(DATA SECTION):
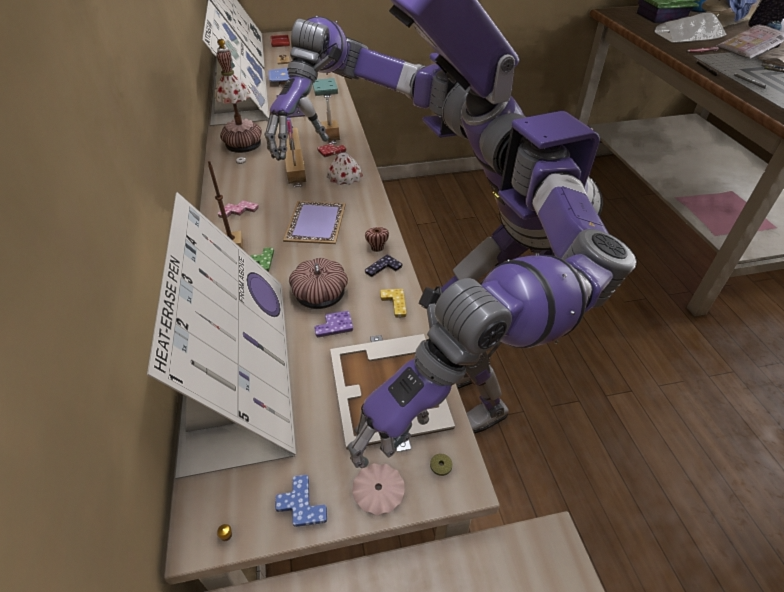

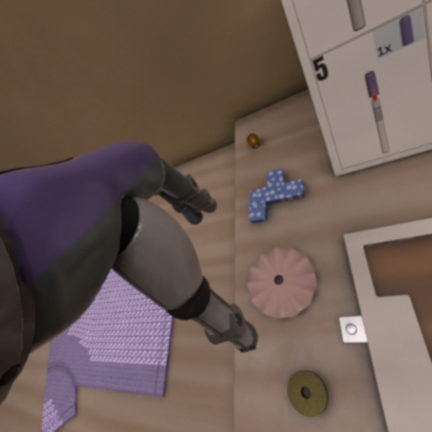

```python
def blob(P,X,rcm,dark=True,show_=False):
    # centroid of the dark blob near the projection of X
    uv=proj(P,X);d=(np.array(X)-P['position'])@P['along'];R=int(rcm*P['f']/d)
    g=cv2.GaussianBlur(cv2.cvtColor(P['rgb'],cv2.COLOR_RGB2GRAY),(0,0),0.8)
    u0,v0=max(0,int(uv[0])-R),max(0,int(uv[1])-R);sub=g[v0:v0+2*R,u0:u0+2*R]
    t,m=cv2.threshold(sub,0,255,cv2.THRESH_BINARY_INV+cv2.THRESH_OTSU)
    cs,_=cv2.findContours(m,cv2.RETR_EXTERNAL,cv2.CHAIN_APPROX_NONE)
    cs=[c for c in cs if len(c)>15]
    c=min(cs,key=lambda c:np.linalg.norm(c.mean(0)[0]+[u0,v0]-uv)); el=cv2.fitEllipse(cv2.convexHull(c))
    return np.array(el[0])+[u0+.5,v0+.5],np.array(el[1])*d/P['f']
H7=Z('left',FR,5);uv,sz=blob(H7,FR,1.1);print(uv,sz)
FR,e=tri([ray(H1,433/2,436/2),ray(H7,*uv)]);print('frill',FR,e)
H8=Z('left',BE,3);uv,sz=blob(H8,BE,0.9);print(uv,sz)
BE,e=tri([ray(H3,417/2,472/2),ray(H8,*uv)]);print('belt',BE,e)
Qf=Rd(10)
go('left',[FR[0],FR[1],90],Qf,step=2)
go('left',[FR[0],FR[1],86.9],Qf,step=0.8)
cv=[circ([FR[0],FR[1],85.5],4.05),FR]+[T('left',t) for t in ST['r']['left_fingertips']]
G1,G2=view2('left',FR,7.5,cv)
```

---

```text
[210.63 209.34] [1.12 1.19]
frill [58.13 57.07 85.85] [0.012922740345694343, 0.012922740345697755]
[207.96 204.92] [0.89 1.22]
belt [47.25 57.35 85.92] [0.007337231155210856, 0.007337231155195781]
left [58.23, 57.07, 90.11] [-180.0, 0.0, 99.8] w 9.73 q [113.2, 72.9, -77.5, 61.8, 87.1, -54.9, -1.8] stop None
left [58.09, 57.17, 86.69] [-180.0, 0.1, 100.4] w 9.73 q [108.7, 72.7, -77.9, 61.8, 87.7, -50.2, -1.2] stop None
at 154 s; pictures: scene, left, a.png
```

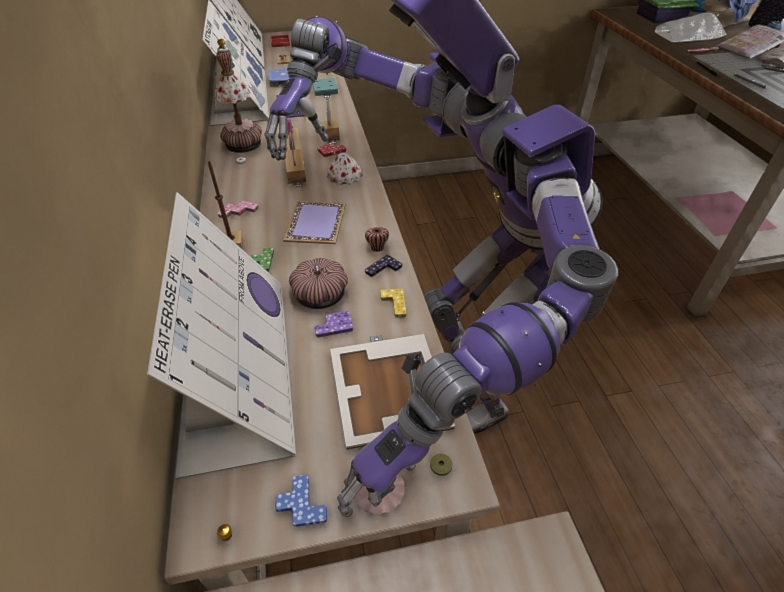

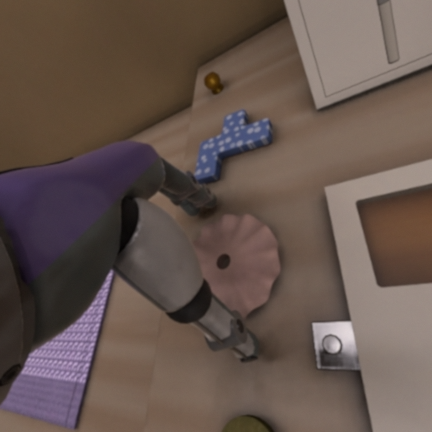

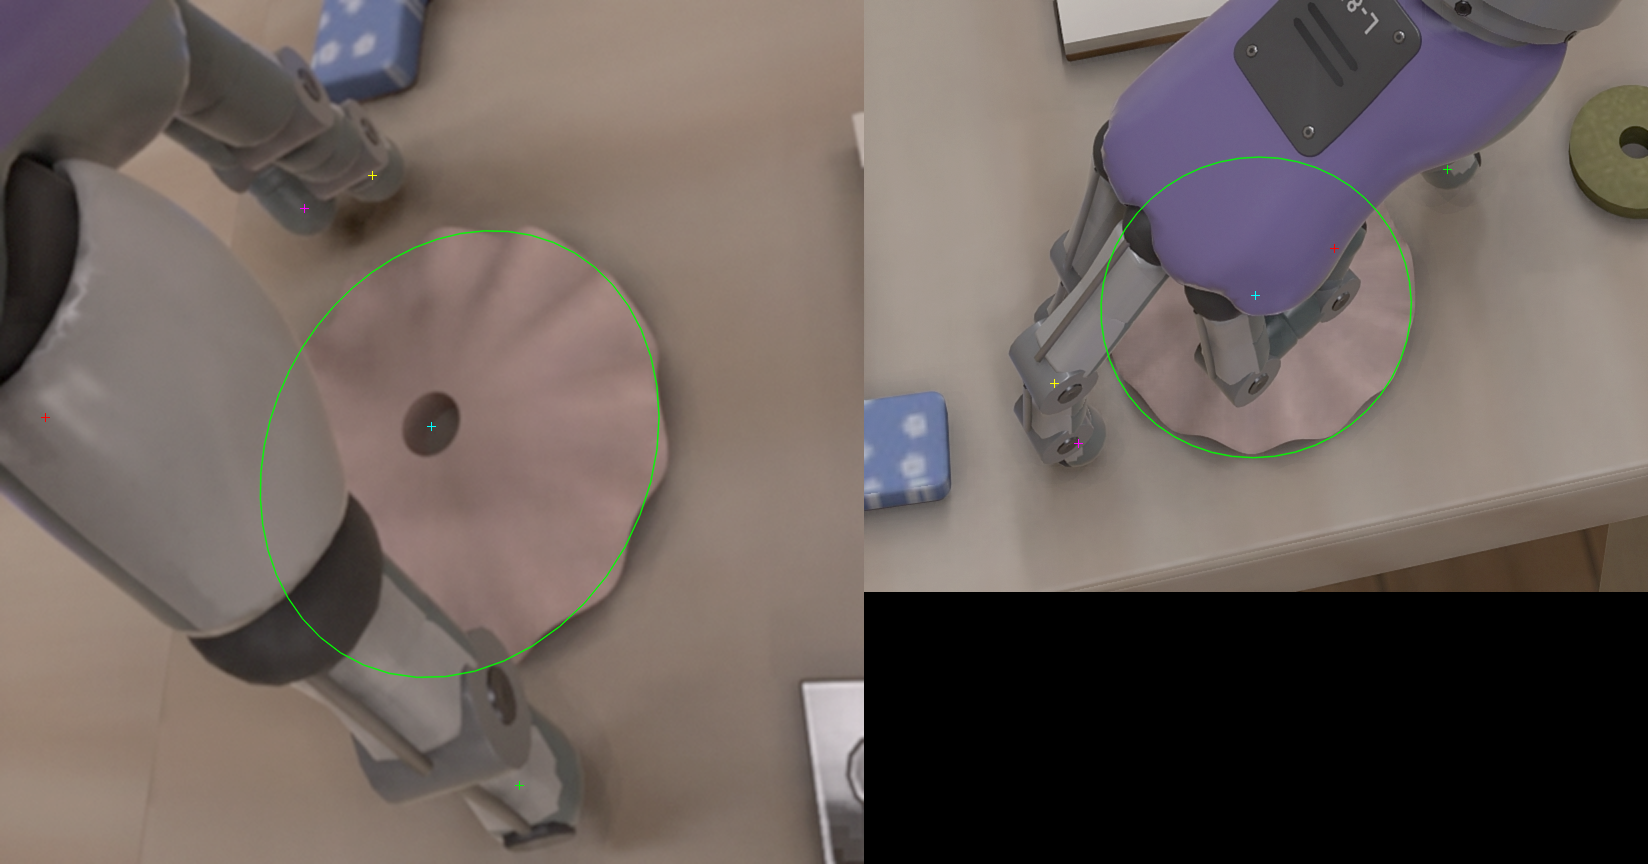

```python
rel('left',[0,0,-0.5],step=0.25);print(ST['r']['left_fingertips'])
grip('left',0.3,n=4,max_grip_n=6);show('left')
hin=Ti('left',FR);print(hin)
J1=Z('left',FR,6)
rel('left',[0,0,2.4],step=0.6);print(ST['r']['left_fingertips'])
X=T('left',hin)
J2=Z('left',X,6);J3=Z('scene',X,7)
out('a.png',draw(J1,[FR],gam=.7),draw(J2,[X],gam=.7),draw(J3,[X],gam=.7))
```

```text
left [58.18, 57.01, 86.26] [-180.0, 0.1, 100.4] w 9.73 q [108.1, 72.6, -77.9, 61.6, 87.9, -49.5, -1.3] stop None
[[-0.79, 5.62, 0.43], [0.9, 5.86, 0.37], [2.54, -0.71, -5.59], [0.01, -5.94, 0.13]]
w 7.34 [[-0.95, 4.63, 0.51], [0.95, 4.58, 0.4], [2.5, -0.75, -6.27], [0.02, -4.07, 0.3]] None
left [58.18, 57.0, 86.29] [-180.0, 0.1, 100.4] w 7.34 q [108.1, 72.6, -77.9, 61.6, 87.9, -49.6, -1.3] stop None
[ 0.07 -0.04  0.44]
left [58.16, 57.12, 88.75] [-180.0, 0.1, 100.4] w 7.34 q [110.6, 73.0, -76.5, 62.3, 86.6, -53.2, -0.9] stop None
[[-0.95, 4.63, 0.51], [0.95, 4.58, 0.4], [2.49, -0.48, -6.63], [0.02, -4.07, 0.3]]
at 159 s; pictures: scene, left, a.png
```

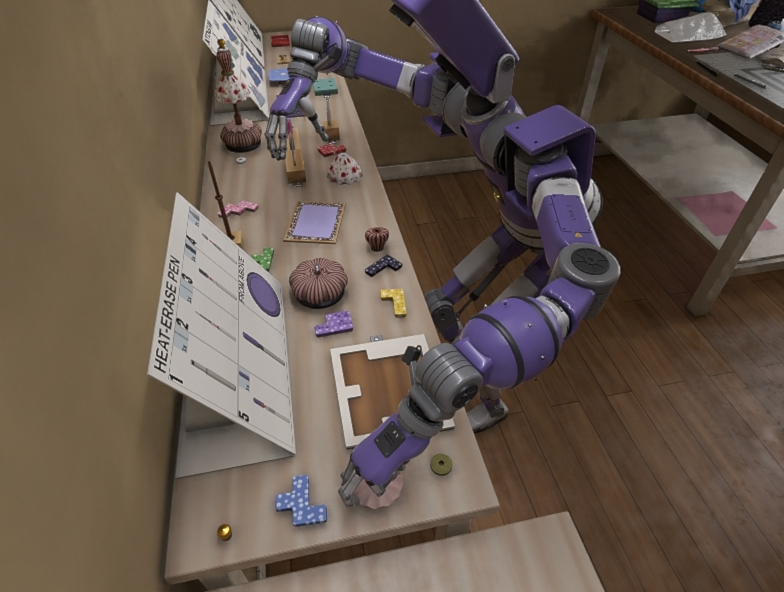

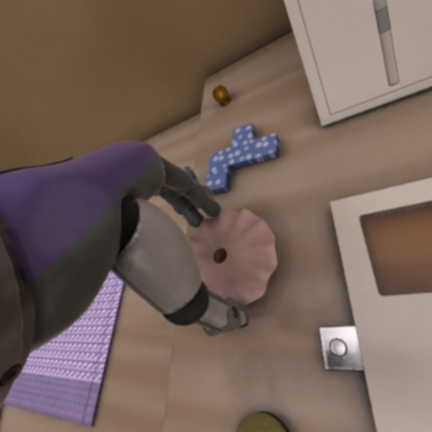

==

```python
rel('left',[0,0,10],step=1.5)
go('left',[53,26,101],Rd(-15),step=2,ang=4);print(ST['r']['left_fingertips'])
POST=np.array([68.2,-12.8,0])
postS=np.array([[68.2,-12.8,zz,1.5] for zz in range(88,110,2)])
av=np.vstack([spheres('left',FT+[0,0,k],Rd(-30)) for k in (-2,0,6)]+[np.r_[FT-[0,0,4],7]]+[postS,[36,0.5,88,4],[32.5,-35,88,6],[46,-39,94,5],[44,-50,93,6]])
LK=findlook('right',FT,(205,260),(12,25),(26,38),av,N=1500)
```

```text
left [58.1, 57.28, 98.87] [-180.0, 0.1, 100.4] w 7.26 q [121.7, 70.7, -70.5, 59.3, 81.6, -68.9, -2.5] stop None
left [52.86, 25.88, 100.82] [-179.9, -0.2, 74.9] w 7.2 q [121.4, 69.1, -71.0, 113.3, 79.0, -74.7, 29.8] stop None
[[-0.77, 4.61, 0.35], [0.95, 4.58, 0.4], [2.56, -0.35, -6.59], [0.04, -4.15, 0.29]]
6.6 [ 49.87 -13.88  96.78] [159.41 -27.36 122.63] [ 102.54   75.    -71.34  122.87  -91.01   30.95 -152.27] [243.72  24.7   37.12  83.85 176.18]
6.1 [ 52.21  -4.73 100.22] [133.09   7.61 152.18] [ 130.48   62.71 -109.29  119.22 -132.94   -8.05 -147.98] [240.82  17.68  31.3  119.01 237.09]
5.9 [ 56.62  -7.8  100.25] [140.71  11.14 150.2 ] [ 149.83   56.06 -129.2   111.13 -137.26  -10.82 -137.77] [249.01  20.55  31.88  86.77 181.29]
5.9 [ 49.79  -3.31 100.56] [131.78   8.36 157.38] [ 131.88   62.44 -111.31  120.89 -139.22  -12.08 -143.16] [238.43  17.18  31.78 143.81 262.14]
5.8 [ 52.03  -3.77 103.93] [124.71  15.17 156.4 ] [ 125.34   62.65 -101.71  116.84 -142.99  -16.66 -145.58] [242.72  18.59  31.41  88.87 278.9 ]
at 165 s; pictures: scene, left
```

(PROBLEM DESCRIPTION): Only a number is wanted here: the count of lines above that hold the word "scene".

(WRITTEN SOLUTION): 4